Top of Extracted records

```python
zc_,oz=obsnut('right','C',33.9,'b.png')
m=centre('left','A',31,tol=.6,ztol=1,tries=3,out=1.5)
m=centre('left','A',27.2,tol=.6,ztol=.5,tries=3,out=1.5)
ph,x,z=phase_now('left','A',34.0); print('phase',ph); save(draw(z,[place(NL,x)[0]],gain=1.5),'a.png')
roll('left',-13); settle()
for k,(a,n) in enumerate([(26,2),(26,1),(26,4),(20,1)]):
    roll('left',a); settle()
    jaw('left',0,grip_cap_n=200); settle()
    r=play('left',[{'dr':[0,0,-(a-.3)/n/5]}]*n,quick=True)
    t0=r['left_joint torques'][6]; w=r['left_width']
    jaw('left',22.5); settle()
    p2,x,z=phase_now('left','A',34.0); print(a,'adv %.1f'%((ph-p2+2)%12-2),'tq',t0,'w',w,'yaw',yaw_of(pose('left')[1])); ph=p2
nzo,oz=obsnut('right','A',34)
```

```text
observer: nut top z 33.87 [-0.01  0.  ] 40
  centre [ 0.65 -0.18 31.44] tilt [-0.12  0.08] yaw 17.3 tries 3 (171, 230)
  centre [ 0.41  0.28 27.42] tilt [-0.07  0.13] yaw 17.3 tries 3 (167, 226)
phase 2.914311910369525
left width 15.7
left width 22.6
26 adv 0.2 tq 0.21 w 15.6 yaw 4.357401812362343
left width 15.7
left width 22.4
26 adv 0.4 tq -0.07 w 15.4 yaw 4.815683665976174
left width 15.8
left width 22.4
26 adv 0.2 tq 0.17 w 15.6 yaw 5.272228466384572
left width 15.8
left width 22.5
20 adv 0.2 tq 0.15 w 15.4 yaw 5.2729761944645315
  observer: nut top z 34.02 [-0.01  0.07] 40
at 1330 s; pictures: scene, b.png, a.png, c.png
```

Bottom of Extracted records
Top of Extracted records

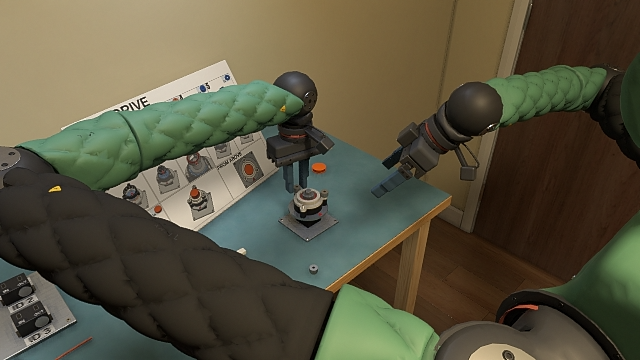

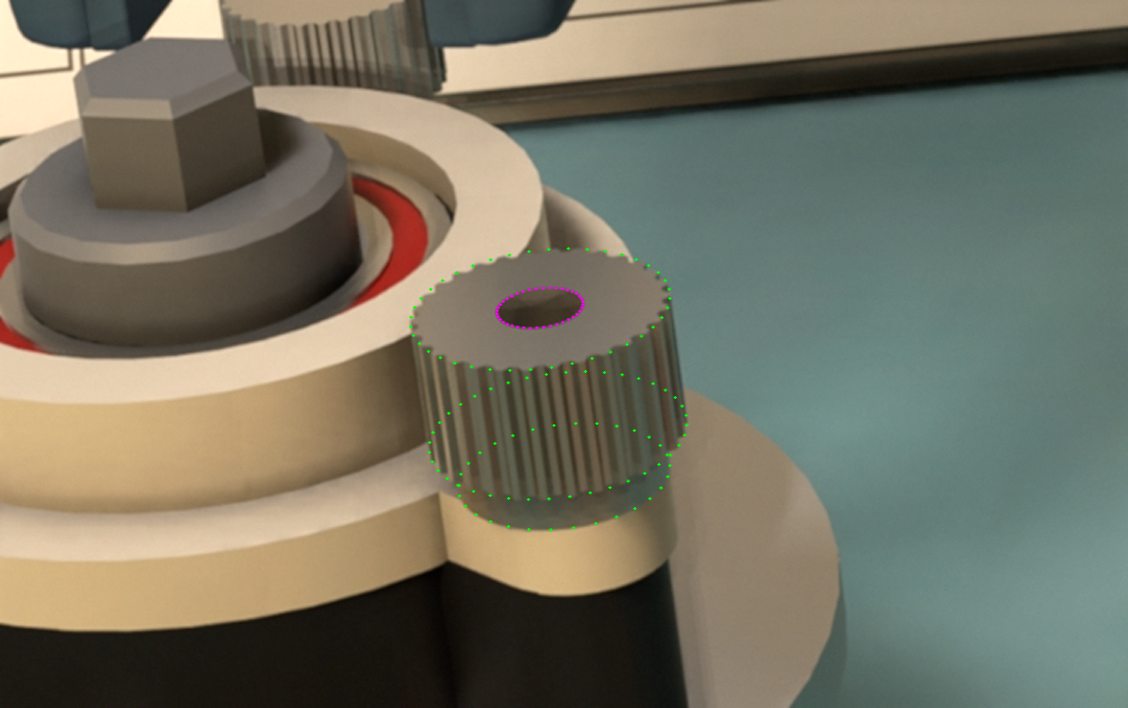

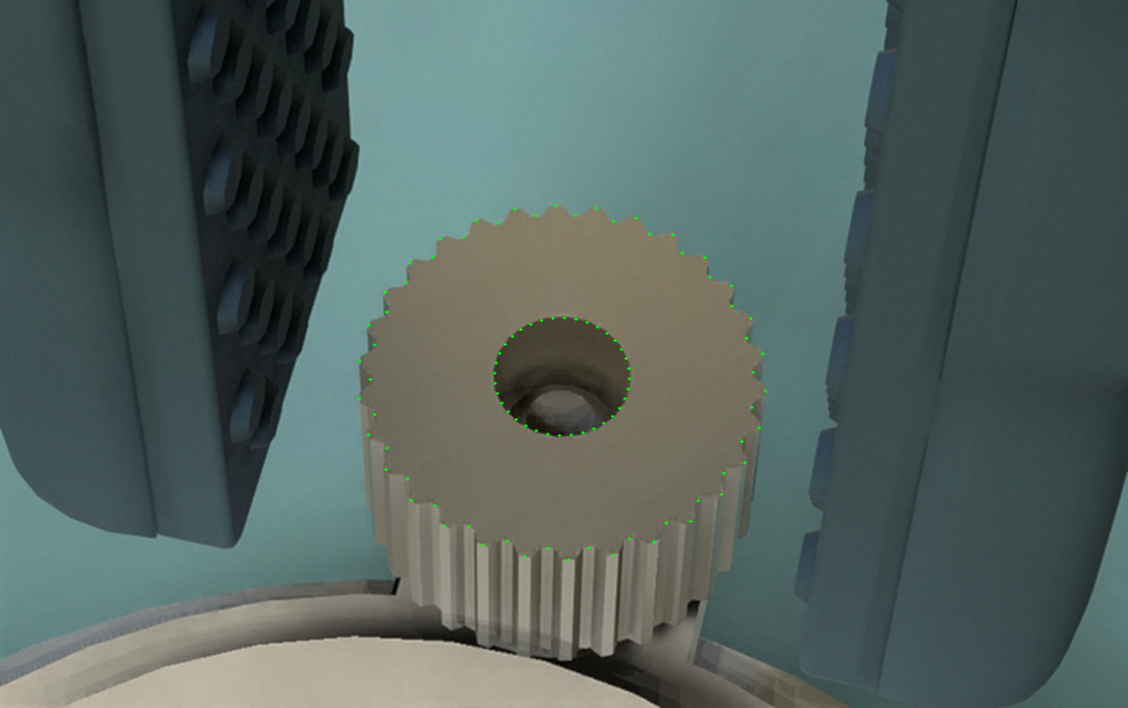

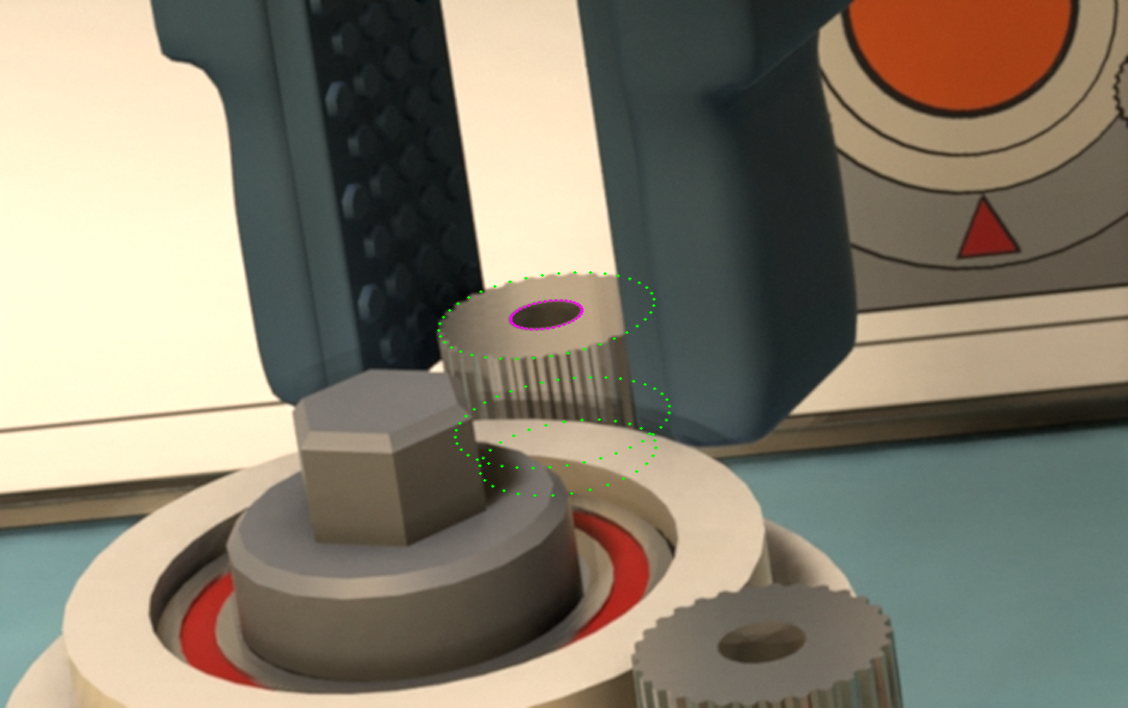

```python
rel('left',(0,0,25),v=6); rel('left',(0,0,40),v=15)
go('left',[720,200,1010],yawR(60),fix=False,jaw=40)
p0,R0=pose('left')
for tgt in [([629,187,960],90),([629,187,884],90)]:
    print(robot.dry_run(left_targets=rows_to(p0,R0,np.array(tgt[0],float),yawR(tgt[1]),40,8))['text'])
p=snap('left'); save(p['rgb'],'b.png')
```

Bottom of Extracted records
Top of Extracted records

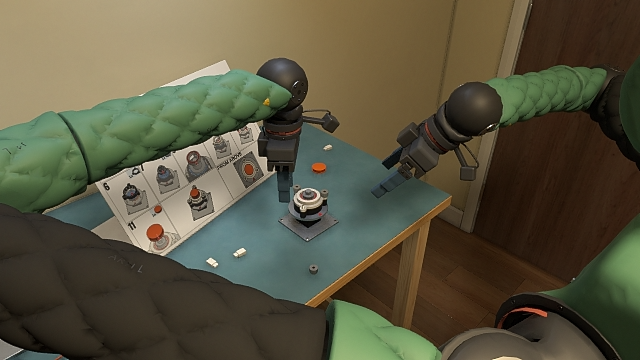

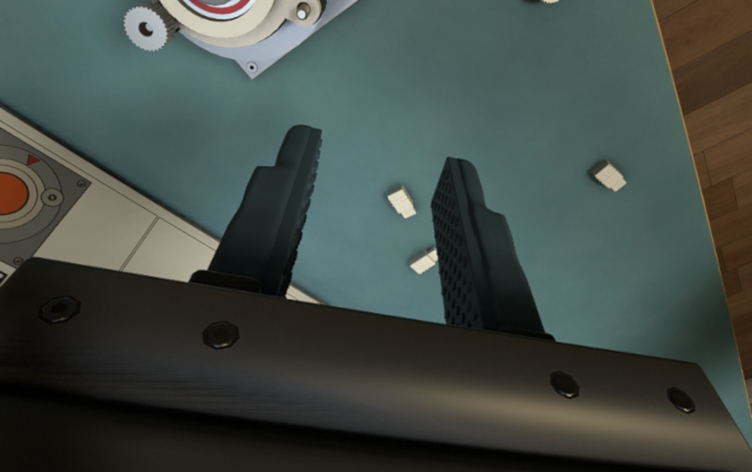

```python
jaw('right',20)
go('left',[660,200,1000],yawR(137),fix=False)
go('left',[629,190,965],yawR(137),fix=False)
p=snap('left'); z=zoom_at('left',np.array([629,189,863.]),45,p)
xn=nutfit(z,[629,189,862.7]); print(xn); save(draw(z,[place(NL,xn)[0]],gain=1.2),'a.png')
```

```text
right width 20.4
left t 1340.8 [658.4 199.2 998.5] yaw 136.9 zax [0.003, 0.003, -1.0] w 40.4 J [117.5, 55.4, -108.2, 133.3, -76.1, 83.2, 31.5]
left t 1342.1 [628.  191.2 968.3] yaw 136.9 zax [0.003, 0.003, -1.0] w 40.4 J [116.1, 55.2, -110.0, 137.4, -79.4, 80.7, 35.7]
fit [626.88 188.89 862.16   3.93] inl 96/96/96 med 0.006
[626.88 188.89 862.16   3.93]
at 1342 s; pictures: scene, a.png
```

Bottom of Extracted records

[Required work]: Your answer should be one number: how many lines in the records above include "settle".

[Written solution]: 4